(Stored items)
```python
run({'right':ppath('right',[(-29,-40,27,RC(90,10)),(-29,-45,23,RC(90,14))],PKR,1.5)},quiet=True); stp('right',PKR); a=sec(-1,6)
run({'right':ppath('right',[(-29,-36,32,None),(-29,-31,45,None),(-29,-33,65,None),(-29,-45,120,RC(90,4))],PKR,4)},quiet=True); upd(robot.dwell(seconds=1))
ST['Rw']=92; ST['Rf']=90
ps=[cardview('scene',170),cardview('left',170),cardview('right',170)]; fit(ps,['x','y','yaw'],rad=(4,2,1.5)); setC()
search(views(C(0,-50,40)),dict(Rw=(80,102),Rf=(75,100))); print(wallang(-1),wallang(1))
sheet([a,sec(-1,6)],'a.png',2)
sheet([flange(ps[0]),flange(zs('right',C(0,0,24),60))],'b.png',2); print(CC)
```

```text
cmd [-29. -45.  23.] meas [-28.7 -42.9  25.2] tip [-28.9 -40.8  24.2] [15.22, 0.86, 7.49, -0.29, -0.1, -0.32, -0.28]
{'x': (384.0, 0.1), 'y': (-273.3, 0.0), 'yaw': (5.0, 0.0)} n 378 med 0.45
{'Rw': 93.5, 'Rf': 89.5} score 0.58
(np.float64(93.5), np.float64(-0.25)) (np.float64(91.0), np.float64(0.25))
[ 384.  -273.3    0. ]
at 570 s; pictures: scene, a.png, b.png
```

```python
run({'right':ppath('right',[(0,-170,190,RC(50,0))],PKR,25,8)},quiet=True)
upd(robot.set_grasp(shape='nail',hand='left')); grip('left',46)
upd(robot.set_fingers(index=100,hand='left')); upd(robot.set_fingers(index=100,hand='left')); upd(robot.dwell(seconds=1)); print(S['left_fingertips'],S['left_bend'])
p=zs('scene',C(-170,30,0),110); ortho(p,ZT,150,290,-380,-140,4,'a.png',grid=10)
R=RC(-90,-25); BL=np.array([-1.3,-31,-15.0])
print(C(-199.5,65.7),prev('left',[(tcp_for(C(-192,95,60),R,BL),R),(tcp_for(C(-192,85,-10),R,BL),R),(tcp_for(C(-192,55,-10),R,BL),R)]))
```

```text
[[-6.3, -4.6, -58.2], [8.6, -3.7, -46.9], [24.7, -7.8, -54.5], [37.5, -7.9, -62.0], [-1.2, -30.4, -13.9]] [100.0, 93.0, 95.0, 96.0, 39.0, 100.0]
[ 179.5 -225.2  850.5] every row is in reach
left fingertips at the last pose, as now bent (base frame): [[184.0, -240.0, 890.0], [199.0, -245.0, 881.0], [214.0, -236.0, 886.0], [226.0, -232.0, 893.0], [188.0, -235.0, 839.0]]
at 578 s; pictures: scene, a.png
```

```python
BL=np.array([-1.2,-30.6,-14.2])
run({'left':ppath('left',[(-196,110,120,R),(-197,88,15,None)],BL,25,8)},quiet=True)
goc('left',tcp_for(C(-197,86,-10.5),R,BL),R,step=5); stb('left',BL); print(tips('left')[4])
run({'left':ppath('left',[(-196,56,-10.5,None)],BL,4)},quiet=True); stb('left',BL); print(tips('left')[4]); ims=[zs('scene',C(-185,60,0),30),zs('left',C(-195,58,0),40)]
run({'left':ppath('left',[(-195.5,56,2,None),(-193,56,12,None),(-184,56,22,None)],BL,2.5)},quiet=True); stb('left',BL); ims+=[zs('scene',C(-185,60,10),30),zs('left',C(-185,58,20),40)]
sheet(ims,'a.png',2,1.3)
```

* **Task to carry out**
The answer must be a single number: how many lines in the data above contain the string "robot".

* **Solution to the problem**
3